Black-Box Differentially Private Nonparametric Confidence Intervals Under Minimal Assumptions
Tomer Shoham, Moshe Shenfeld, Noa Velner-Harris, Katrina Ligett
TL;DR
This work tackles constructing differentially private nonparametric confidence intervals for arbitrary statistics under minimal distributional assumptions. It introduces PrivSub, a black-box DP framework that repeatedly subsamples data, applies a private estimator, and post-processes the resulting empirical CDF to form a DP $(1-\alpha)$-CI, with privacy amplification driven by subsampling. The authors prove $(\varepsilon,\delta)$-DP guarantees, $\tau_n$-consistency of the private estimators, and asymptotic validity and tightness of the resulting CIs, along with a consistent private CDF of the statistic. Empirical results show PrivSub is competitive with state-of-the-art methods, offering a general, end-to-end DP approach for uncertainty quantification that scales beyond parametric settings and supports multi-level inference through the full CDF estimate.
Abstract
We introduce a simple, general framework that takes any differentially private estimator of any arbitrary quantity as a black box, and from it constructs a differentially private nonparametric confidence interval of that quantity.

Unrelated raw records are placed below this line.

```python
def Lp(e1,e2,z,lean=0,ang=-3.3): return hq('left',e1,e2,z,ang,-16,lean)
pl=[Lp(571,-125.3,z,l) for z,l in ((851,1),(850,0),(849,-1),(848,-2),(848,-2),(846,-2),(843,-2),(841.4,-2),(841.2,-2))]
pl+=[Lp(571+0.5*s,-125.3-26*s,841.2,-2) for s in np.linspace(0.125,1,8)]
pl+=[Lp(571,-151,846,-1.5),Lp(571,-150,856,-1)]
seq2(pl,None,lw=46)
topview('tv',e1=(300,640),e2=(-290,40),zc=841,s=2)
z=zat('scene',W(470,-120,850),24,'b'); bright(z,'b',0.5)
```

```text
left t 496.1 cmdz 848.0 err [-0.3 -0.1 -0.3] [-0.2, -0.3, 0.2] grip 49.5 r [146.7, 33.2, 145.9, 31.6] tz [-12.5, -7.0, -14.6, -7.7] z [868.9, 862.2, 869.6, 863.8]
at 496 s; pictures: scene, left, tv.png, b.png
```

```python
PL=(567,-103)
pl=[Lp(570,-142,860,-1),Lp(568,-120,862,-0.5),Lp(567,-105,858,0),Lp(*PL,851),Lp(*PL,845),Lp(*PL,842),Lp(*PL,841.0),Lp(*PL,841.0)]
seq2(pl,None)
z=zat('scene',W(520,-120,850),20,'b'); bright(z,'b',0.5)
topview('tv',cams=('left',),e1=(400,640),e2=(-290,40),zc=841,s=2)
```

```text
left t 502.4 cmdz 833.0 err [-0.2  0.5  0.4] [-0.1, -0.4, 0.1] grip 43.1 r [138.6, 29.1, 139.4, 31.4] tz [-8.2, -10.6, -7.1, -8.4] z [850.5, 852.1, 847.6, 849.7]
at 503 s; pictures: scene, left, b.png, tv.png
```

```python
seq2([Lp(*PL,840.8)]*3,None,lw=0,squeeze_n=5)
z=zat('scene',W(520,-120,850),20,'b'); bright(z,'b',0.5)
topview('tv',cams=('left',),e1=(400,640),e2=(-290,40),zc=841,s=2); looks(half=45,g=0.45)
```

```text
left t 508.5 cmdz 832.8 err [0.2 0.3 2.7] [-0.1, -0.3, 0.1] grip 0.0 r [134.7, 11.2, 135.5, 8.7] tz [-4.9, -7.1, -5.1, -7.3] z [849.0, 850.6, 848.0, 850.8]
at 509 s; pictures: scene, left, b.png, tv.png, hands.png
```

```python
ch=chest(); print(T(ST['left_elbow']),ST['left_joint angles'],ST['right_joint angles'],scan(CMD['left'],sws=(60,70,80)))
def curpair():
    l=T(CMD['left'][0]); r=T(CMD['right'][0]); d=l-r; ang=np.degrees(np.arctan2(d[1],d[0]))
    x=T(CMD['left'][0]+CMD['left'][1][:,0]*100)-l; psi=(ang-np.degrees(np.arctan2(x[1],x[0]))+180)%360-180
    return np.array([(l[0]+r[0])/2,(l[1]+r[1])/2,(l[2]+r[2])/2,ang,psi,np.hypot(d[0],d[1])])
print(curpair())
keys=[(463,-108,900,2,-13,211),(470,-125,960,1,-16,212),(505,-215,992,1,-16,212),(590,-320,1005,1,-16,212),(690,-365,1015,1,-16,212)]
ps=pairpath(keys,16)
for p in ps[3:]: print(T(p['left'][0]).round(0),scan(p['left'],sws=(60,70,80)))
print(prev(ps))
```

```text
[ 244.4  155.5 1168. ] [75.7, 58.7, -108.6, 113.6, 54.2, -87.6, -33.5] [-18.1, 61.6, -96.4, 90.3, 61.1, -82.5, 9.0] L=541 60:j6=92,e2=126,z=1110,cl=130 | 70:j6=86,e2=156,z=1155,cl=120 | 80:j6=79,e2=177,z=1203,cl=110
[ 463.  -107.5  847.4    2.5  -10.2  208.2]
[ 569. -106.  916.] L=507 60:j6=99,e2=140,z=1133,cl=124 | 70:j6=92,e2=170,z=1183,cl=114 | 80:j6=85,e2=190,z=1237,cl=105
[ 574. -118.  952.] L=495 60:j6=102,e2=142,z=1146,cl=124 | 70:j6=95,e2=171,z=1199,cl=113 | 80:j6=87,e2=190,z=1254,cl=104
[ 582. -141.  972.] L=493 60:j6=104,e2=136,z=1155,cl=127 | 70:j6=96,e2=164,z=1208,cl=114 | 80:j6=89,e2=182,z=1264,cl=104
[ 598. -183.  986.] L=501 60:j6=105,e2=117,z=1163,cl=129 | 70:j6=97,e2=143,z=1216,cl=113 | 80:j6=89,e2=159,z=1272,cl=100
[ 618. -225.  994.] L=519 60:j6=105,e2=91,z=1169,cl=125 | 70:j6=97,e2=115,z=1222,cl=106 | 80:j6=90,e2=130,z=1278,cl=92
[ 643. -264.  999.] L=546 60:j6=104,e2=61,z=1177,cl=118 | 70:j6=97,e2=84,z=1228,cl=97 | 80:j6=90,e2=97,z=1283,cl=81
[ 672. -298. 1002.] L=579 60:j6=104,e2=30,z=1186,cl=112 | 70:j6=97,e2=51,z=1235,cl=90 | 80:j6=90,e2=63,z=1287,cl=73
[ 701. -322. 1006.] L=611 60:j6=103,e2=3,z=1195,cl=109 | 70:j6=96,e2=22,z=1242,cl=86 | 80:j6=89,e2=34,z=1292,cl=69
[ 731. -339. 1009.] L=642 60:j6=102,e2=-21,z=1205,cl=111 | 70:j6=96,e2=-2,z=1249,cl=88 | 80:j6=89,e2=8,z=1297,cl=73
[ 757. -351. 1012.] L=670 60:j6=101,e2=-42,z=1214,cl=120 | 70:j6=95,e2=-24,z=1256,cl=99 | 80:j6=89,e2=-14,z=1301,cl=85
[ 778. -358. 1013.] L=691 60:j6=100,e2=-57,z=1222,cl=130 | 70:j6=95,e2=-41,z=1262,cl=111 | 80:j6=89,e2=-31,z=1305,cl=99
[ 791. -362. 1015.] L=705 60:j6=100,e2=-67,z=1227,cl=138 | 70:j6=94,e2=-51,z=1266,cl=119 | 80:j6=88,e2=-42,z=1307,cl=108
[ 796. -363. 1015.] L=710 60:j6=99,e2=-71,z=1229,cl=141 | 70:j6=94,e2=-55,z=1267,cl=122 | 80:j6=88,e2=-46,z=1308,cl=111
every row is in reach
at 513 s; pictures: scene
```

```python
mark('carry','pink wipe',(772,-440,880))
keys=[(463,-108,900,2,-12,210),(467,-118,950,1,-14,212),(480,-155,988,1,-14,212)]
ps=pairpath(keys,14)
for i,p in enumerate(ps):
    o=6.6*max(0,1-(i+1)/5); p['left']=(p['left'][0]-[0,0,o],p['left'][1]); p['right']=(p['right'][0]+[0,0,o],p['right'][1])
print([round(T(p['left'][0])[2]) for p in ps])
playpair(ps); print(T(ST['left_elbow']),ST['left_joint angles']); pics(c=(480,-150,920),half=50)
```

Our approach repeatedly subsamples the data, applies the private estimator to each subsample, and then post-processes the resulting empirical CDF to a confidence interval. Our analysis uses the randomness from the subsampling to achieve privacy amplification. Under mild assumptions, the empirical CDF we obtain approaches the CDF of the private statistic as the sample size grows. We use this to show that the confidence intervals we estimate are asymptotically valid, tight, and equivalent to their non-private counterparts. We provide empirical evidence that our method performs well compared with the (less-general) state-of-the-art algorithms.